Women were still sleeping on mattresses on the floor in 2019. Despite the Minister for Corrective Services assuring this was not the case in Parliament on 19 February, the prison would continue this practice while there was no cap on the number of women that could be held there.
In early 2015, the Department of Corrective Services stopped using the phrase "operational capacity" and starting using the phrase "total capacity", which includes beds that have been added to the design capacity on an ad hoc basis. The total capacity published on the DCS website on 23 January 2015, was 321, though the total population at Bandyup on any one day was consistently higher than this.
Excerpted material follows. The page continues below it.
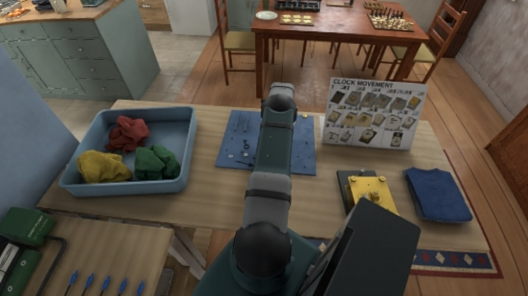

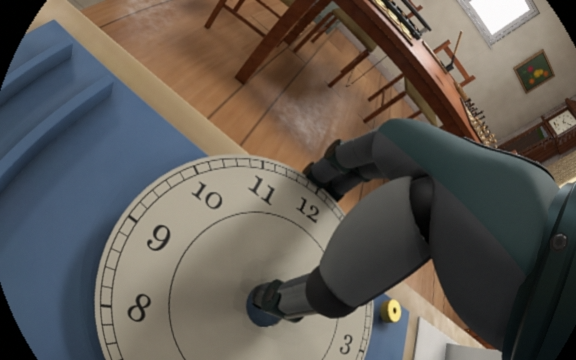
Bunk beds have been installed in various units and were planned to be installed in most cells of the prison, including cells designed for single occupancy. The beds added in unit 4 were so close to the ceiling that the occupant is not able to sit upright in bed and a ceiling light was about 10 cm away from the head of the bed. As there was no desk or chair in these units, these occupants are not able to sit down in the cell. The increase in beds came without a corresponding increase in other infrastructure, such as showering facilities, or services, such as nursing services or access to phones. While waiting for bunk beds, women had been sleeping on plastic-covered mattresses on the floor. In units 1 and 2, women that sleep on the floor would have their head next to the toilet. These units were occupied mostly by Aboriginal women.

In 2016 Melaleuca Remand and Reintegration Facility was opened, which was intended to reduce the pressure on Bandyup.